There it was again—another thing he had made no mention of in his email.
Quinn began to feel uneasy.
“No, even if Sarron did become slightly obsessive about it, but I suppose it was a lot of money.”
“How much money, Neil?”
“One hundred thousand dollars; Sarron promised me ten percent.”
Henrietta tutted once loudly at him and then very deliberately shook her head.
“Actually, Neil, you are on the low side with that. Tate Senior is a billionaire. The Kathmandu rumor mills, whose sources, I assume, are predominantly Sarron’s many creditors, think that the summit bonus was actually five hundred thousand dollars. Even Pashi the barber could have told you that.”
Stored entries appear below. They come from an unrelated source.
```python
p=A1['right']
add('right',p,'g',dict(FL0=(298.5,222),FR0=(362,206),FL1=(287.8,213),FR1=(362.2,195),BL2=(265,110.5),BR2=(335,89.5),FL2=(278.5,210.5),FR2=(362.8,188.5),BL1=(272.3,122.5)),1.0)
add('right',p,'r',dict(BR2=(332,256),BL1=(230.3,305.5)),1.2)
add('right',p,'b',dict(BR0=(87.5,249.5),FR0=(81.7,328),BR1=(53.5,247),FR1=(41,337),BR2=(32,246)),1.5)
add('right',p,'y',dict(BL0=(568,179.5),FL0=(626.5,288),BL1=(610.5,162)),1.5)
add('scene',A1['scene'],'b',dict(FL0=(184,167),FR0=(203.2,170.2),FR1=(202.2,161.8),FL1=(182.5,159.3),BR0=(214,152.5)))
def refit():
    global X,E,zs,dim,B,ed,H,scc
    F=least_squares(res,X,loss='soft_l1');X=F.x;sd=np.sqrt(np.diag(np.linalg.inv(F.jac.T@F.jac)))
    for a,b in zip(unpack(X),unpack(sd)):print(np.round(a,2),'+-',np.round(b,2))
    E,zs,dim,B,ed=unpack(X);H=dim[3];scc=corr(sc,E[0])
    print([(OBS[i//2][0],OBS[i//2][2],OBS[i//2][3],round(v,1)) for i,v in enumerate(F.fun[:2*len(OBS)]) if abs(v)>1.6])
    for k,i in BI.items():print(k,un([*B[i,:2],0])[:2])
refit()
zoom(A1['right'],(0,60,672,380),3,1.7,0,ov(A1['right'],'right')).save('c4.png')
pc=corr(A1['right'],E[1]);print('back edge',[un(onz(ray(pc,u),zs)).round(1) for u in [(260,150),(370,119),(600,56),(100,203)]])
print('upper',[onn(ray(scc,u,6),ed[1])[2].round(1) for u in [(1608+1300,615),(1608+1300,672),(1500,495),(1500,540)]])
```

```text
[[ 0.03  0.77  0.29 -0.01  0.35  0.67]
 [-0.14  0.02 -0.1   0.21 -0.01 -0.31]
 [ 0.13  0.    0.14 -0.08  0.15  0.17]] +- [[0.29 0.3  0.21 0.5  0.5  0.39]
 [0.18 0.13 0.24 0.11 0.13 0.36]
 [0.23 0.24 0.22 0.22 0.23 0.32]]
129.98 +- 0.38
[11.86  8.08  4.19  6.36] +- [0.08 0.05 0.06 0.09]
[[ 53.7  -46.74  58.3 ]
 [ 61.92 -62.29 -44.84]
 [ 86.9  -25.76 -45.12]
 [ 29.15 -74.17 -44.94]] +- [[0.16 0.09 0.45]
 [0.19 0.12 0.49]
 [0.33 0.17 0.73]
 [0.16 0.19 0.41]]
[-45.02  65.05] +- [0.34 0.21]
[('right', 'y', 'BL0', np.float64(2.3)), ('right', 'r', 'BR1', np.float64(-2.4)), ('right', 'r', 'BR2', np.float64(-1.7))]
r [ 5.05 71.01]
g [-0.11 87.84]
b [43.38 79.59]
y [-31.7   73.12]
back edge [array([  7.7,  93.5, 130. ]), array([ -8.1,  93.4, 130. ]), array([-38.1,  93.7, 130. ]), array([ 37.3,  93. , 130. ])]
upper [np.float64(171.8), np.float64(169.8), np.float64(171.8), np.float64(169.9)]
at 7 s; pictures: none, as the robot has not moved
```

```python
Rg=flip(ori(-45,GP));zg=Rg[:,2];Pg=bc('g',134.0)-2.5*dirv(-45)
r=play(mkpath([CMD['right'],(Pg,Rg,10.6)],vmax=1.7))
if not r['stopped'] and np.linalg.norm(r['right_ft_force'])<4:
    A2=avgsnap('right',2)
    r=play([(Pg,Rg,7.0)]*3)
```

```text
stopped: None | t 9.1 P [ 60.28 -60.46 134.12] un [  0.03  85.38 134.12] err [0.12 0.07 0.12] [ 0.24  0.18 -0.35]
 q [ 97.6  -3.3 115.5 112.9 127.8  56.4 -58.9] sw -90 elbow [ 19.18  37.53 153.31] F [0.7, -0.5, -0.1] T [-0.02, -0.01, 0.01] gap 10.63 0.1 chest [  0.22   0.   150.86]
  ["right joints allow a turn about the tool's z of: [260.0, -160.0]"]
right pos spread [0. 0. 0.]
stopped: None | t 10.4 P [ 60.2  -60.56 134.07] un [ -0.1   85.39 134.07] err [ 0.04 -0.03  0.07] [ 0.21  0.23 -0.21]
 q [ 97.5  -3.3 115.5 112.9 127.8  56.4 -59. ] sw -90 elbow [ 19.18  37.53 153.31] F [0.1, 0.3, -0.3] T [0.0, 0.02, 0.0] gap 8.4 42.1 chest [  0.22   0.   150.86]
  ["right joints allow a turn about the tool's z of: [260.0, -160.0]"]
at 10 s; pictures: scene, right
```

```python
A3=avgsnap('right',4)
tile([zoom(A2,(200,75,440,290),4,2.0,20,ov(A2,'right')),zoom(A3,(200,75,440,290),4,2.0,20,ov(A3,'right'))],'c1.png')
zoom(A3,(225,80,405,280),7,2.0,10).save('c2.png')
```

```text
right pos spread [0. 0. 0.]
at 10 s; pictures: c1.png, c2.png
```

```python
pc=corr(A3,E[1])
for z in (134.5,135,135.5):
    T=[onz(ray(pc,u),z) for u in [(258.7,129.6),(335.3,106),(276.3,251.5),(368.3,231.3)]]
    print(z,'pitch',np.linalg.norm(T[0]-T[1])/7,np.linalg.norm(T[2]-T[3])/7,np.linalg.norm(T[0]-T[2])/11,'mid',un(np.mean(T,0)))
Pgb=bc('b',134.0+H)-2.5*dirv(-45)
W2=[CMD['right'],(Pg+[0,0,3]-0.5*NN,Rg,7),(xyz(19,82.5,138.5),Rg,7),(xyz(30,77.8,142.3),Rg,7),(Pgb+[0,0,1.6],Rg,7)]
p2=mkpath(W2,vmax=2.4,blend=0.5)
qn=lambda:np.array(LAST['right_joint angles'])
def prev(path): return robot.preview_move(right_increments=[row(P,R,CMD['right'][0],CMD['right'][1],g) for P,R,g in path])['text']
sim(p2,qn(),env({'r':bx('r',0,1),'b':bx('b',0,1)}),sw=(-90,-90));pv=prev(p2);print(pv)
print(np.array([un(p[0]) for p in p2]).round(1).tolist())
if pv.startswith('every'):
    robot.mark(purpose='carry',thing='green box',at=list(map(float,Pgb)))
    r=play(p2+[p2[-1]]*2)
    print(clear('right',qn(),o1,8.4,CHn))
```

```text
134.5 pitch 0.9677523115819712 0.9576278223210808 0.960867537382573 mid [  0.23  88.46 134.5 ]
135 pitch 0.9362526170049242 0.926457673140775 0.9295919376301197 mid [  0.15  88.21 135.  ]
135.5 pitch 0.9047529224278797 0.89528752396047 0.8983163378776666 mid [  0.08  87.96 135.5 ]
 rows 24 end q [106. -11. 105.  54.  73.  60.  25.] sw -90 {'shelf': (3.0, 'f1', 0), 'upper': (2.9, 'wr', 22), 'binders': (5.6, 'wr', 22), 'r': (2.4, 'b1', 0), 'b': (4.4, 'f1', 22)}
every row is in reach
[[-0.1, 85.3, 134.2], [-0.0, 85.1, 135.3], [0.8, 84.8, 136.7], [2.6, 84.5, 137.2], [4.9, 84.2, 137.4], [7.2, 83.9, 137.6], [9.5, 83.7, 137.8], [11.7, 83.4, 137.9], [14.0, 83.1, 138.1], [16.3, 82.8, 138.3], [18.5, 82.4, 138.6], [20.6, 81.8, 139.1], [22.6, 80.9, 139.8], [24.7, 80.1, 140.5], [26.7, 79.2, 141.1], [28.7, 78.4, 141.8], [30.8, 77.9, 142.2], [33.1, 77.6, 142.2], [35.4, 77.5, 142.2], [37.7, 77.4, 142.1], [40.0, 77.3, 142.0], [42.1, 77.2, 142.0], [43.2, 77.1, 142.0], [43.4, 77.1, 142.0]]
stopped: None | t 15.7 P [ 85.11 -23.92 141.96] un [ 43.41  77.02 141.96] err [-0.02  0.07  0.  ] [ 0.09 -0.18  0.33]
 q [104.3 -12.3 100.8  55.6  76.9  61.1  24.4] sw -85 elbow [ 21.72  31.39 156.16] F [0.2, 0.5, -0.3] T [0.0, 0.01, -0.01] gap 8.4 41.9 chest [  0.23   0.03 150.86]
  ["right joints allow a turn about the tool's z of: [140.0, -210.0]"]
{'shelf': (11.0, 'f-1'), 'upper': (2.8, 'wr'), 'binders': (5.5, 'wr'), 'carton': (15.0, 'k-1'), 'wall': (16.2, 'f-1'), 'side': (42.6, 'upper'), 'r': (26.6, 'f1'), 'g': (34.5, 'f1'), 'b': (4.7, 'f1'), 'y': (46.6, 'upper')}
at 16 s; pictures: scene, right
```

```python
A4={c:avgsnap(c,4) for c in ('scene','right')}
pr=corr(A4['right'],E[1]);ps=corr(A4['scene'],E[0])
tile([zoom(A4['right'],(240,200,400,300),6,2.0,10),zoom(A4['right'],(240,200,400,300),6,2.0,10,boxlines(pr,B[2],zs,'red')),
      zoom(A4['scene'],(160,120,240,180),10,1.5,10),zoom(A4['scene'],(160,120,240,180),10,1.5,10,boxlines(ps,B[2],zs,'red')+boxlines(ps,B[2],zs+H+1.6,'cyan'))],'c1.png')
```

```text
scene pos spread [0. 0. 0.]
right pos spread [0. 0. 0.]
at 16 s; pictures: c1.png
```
She watched Quinn as the information sank in. His eyes closed a little, and his face stiffened, revealing to her that only then did the whole performance on the summit finally make sense to him.
“Well, however much it was, it won’t be paid,” Quinn replied with a grim shake of his head. “The kid is dead and I’m sure that Tate Senior is going to want his pound of flesh from all of us in return, as you say. Frankly, I wonder if he isn’t right too.”
Henrietta paused and then angling her head slightly said, “Tell me about that old ice axe you mentioned finding on the Second Step.”
“It’s just an old axe. Lucky for me, I guess, that I found it when I did, but beyond that I can’t see it’s really relevant to the big picture.”
“It’s not George Leigh Mallory’s, is it?”
Quinn shook his head quickly, revealing his disbelief, a little frustration even, that she was thinking about details like that given the greater scheme of things.
The woman really is bloody relentless.
“No, Henrietta. I don’t think it is. It’s just an old axe, anyone could have left it up there.”